As to all of the items and transactions for which complainant in this suit seeks a division of profits, on the basis of a partnership, the record is conclusive that complainant was not acting as a principal in his own behalf, but it does show that he acted as an agent and subordinate to defendant. As to the “Hill” tract, complainant testified to a conversation with the defendant, as follows:
“We were talking and he says, ‘Joe you know it is going to be quite a jot of expense to handle this Texas land and as I am owner and manager for owners I will have to do a lot of going around to close up these deals.’ * * * ‘It is going to be expensive, do you realize that’ and I said, ‘I will make you a proposition on that $10 an acre if you will pay all the expense I will take $2.50 and give you $7.50’ and he said ‘I will think it over until morning. ’ ’ ’

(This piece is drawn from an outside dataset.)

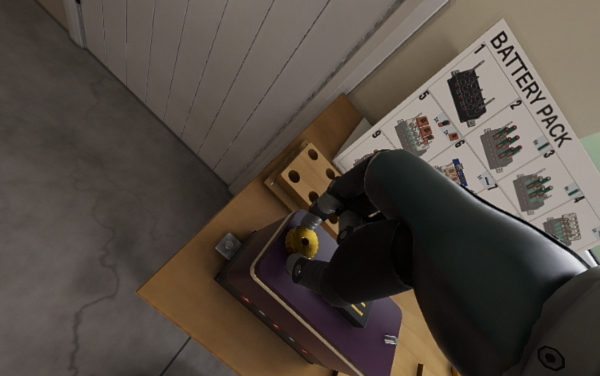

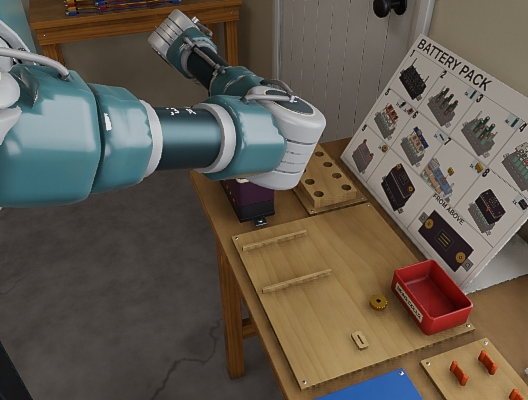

This statement evidences very strongly an employment and not a partnership. If they were operating under a partnership agreement, all expenses would have come out of the gross profits or commissions. It is further shown in complainant’s testimony that he accepted a twenty-five dollar fee for procuring defendant a two thousand dollar loan, at a time when, as complainant now claims, defendant had ample partnership funds in his hands. In no instance in this voluminous record do we find any testimony tending to show that complainant, as to the items claimed, acted upon his own initiative or independently of defendant’s orders and directions; but the record is replete that the contracts and deals upon which complainant worked and out of which he seeks profits or commissions, were the personal contracts and transactions of the defendant, none of which were assigned to complainant with the knowledge or consent of the owners, and that the complainant was not a co-owner of any of said contracts or a principal in said business. Should the defendant die and complainant seek to wind up the pretended partnership with any of the land owners, the Lee Land Company or others with whom defendant had dealings, each and all could safely answer that they had had no dealings with him, and that the complainant had no interest in their affairs. It is the conclusion of this court that complainant, under the proofs, took no part in a partnership as a principal, and that a partnership is not established.

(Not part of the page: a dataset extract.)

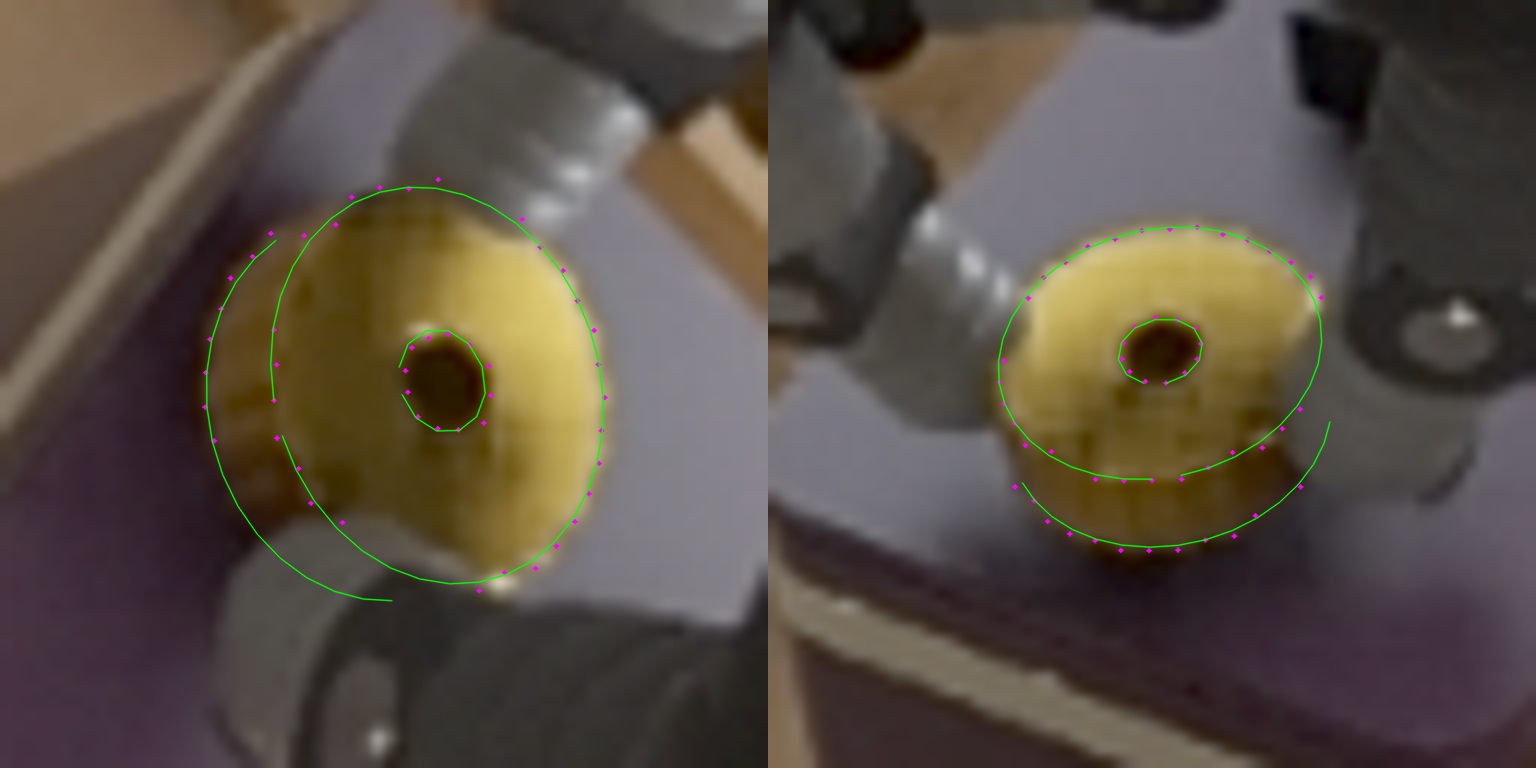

Other errors are assigned and argued, and complainant has assigned cross errors, but it would extend this opinion to too great length to undertake to set out and discuss any of them. A determination upon any of them is not necessary to a decision of the case.
For the reasons stated, the decree of the circuit court of McLean county will be reversed and the cause remanded to that court with directions to dismiss the hill for want of equity.
Reversed and remanded with directions.